The night’s darkness is as familiar to me as the day.
I have conversation with a different star every night.
Each a friend but not as dear as the me I leave behind every night.

His eyes brown, and hair of black, like me only longer and unkempt
His nose, ears, his limbs, could well have been mine.
His skin whiter then mine, it had never seen the sun.
We are just an extended repetition of ourselves.

He lives in a white wooden coffin with engravings on the side.
And red velvet pillow made from the softest of cotton.
Dressed in finest white, resting his head on an emerald pillow.
He never leaves. He has been here for the past 15 years.

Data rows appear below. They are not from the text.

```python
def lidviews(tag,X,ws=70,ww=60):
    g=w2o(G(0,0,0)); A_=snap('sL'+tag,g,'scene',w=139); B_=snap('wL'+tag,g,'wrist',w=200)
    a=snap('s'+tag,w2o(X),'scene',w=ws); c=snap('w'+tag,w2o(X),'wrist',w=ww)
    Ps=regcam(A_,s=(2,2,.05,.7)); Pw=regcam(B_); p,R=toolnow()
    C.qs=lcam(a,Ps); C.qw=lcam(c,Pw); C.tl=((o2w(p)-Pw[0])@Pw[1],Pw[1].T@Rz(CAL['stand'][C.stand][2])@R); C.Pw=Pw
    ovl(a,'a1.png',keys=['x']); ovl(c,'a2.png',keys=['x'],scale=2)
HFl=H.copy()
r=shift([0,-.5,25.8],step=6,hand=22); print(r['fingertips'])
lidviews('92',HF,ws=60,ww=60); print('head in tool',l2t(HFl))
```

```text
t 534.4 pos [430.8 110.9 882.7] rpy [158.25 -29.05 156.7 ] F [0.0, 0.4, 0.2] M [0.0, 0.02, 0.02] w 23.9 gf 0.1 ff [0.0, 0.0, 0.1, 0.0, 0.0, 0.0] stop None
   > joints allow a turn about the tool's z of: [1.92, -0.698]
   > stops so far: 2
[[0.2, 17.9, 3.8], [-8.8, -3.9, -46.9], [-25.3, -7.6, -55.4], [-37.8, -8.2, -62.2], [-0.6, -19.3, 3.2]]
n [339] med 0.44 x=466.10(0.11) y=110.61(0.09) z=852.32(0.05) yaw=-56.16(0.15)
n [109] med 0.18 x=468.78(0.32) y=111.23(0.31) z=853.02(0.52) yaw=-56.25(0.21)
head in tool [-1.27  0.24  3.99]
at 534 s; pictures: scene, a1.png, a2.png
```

He was strong and always wore a wide-toothed ready smile.
I have seen that change, he is now but my corpse.
Brittle bones held together with the thinnest, wrinkled skin like the one shed by the snake in the shed.
I nourished him only on my pains and sorrow in the conversations of the sleepless, endless nights.

Tonight I smell that distinct stench that fills your senses only to never leave.
That unmistakable smell of death and rot.
He does not even need to breathe to live his death now.
We look into each others eyes, saying nothing. Knowing the time is here.

I decide to dress him up and. make him pretty for his final journey.
I cut his hair, and shave his beard.
We are just an extended repetition of ourselves.
I see him and wonder – Is he me or is he the reflection I see in the mirror?
I see him and wonder – Is he dying or is the corpse but me?